Saturday, 14 December 2013

Belly Patching

I've tried to let the pictures tell the story.
The thing to bear in mind when doing a repair is... you don't want to be doing it again, or making multiple patches to do the job if you can avoid it. Sometimes it may be necessary to do two which overlap, or in this case you'll see I've filled the groove of the central pith with yew dust epoxy mix. There is no point in patching over unsound material!
The procedure is:-
1. Rasp out the cracks and make a long flat area for the patch to cover all the discontinuities and suspect areas. In this case it exposed a line of pith so I cleaned that out using a chainsaw file with the end ground cleanly across at a slight angle to act like a round chisel/scraper.
2. Fill the pith groove, then rasp it all flat again.
3. Find a suitable bit of Yew for the patch. Easier said than done! The offcuts from that actual branch were two knotty, eventually I found an offcut which was relatively knot free and a reasonable match for grain. That is to say, the patch wants ideally to have the rings running the same way as the limb of the bow. It's not essential and I could have used a quarter sawn bit with the rings effectively running back to belly. It wouldn't match in so well, but would still look ok if done well.
4. Prepare the patch to size allowing plenty of length and a little extra thickness. Get the width about right as it needs to be flexible so it will pull down flat when glued. I run a cabinet rasp along the two faces to be glued holding it across the work like a draw knife, this gives fine grooves along the wood. There is plenty of argument about how smooth a surface to be glued should be. I'll let you make up you own mind.
5. The glue is mixed, I use Resintite which I apply to both surfaces, despite the instructions saying just one (again, make up your own mind)
6 The patch is held in place with masking tape to prevent it moving while the rubber strapping is applied. I only use one layer of strapping pulled tight. It's cut from rubber roofing sheet or old inner tubes, about 1" wide and wound on to overlap each turn slightly.

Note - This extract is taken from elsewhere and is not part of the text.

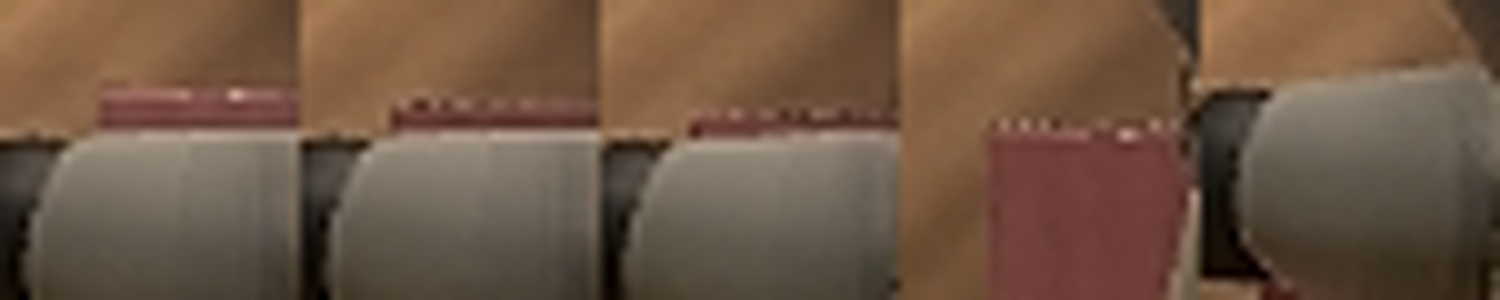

Because this patch is on a finished bow, I've protected the bow with plenty of masking tape. I've also strapped the bow down to a length of 2x1 pulling the tip down by about 1/2". This is to remove a bit of a deflex bend at the weak point which is being patched, it will make the bow more symmetrical and remove the little set which the weak area had taken on.

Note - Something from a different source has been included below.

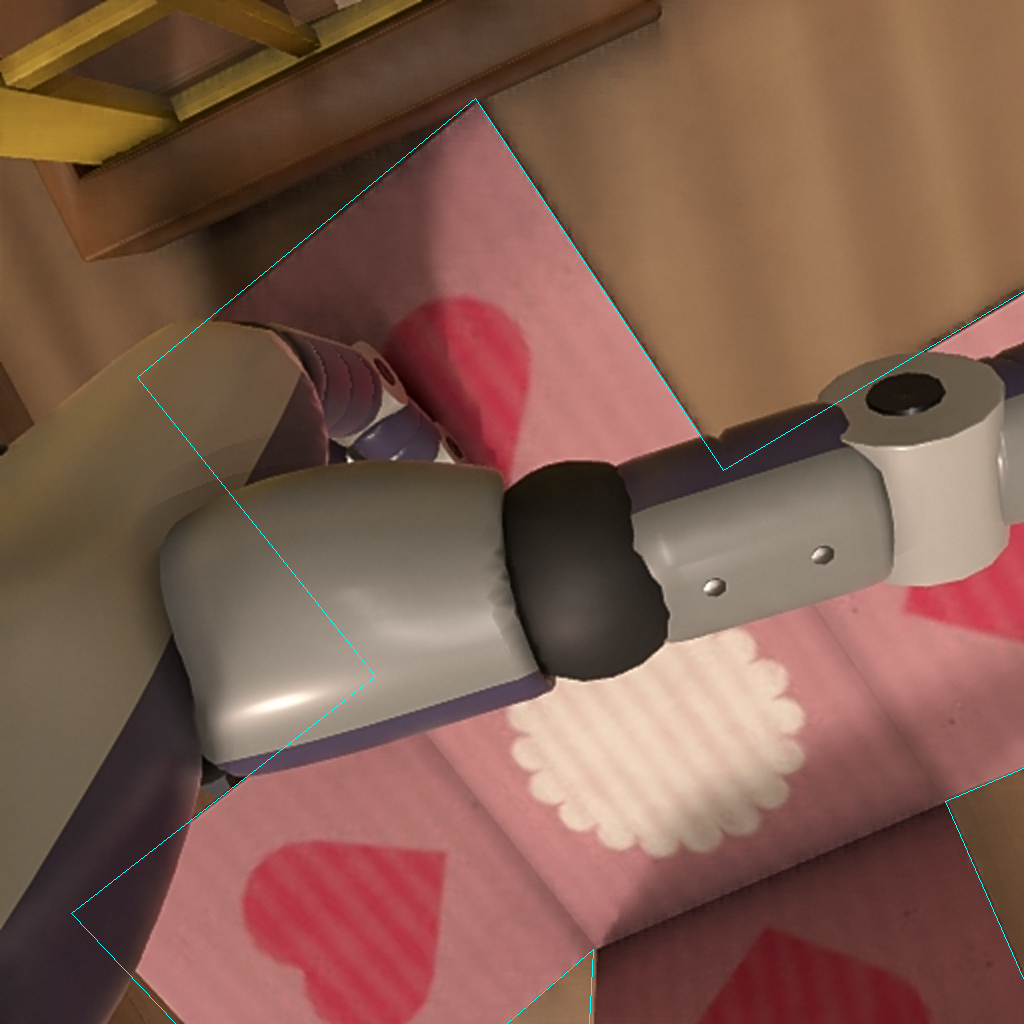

The strapped up patch is left overnight for the glue to cure. Watch out if you are doing it in cold conditions and bring it in somewhere warm to cure.
It's then a matter of taking off the strapping and carefully rasping araway the excess wood. It needs extra care at the ends, where the patch protrudes past the flattened area as it will not be glued down cleanly to the prepared surface, but may have glue loosely tacking it down to the belly of the bow which still has it's Danish oil finish. If you are not careful, this loose area can tear or splinter down into the patch. I use a cabinet rasp held gently. Of course you don't want to rasp into the parent wood or remove so much you are back to having a weak spot! The moral is slow and steady... you've put all the work in, don't screw up now!

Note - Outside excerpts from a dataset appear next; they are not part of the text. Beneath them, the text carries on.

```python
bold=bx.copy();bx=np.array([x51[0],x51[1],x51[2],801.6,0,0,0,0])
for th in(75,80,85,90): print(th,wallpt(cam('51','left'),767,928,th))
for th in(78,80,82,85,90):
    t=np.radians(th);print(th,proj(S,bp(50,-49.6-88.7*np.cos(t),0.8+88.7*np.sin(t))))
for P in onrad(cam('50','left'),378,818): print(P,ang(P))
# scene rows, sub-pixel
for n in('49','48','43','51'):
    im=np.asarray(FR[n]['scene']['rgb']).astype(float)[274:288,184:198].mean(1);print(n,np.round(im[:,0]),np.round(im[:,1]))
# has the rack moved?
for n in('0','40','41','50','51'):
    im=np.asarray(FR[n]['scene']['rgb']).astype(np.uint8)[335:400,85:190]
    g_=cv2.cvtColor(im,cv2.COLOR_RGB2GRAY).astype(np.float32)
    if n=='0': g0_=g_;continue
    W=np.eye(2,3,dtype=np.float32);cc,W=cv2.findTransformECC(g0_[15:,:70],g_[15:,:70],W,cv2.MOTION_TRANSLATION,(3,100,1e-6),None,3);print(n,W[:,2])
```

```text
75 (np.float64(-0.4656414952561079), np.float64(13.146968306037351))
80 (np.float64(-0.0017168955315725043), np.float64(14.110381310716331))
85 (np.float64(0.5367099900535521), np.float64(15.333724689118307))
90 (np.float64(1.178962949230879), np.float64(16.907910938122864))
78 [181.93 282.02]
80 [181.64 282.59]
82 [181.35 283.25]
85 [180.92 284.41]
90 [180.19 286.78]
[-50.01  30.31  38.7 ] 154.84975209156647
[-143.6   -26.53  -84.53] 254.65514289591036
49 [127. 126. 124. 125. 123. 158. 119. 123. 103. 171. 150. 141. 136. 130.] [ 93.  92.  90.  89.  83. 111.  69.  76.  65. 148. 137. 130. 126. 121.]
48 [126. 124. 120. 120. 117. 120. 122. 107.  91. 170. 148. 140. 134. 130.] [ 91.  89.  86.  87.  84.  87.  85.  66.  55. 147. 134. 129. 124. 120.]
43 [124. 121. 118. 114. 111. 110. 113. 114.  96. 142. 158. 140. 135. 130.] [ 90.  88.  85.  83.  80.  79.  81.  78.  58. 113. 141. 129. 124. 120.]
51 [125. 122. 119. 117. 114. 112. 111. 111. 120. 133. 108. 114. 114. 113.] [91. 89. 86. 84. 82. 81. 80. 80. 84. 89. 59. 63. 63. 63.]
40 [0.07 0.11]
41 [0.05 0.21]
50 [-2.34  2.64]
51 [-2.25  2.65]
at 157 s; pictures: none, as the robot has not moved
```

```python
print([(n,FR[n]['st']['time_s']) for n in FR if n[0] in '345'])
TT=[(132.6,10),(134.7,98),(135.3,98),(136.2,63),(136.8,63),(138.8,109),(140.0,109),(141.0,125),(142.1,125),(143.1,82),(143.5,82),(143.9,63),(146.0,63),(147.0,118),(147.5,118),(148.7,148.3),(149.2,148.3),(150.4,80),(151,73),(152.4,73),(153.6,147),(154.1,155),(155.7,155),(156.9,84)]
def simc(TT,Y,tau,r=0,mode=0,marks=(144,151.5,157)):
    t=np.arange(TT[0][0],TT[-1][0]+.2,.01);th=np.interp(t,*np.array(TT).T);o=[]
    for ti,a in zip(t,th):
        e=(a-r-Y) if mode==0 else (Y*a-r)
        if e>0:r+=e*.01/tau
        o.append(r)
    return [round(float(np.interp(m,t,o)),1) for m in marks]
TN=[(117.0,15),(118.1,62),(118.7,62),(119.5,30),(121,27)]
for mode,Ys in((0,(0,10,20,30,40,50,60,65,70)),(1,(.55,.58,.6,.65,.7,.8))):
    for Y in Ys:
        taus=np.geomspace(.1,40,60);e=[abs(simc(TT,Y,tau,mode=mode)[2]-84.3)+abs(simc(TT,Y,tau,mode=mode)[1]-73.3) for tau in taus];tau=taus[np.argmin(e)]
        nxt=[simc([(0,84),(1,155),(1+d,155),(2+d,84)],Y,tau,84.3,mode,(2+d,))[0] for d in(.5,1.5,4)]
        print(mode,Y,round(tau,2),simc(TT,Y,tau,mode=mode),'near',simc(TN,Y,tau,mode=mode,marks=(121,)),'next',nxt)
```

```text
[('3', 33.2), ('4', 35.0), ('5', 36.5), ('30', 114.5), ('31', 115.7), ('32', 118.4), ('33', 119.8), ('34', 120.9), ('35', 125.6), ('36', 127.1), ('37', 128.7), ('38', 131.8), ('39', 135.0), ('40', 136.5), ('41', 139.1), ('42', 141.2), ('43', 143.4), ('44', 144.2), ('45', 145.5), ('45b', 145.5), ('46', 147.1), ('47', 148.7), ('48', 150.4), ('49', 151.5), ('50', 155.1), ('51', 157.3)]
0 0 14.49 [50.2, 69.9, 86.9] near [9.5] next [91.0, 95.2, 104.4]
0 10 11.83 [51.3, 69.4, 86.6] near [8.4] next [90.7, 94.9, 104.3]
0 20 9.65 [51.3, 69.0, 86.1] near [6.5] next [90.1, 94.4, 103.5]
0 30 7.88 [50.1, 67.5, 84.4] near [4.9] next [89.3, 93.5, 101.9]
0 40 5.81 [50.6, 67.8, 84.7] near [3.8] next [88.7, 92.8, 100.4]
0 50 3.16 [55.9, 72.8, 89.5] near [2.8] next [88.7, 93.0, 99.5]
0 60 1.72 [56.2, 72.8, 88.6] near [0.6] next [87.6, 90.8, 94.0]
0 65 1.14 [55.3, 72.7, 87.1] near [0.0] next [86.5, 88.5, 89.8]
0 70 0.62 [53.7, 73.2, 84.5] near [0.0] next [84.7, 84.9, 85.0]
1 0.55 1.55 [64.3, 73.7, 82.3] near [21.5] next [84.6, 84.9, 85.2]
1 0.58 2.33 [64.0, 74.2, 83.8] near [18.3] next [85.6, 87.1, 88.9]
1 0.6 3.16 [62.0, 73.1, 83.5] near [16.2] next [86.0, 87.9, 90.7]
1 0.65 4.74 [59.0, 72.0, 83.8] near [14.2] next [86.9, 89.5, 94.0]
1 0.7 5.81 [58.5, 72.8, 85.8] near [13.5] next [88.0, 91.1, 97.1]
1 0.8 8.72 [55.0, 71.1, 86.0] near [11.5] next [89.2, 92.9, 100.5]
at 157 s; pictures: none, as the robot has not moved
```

I haven't finished it off yet, and I'll need to re-tiller the bow, but I'll post this for now as I've had someone asking about doing a patch.

Update:-
I should have looked at this blog entry before I did the job! If only that were possible... I ignored my own advice and should possibly have rasped out more, I'll explain!
On the edge of the bow are a few black lines where rain or rot has got into the wood. The patch bridges over this area and I was hoping it would effectively sandwich the unstable wood between two bits of good solid stuff. The marginal wood is also on the edge and about half way between back and belly where it is theoretically neither in compression nor tension... Yeah right, someone tell that to the wood, now I've taken the bow to full draw a few times its bulging slightly where the black lines are. This is possibly due to the fact that areas which were previously distorting have now been strengthened, pushing the strain onto the next weakest link of the chain.
Anyhow, I probably couldn't have done it all as one patch anyway. It's frustrating, but a second patch should do the job. It just needs perseverance!
In the cold light of day, it simply needs doing, and the bow was an accident waiting to happen without this remedial action. a stitch in time saves nine... or more accurately two patches in time will save a smashed bow.
I've rasped off the offending corner of the limb, stopping just short of the sapwood at the edge. I've made a patch... much more difficult this time as it's curved incorporating some of the belly and some of the side like a long curved corner piece. Tricky to explain, but I'll post some pics tomorrow I've had enough for today!
If you look at the top picture (click on it to see it big), on the left, just where the blue of the G clamp meets the bow, you can make out the dark areas of poor wood on the side of the bow, there are 3 curved dark lines.





3 comments:

  1. Hi Del
    I noticed that you wrap the rubber band around the 2x4 as well as the bow. Is this to stop the rubber from squeezing sideways or is it just because the 2x4 was in the way?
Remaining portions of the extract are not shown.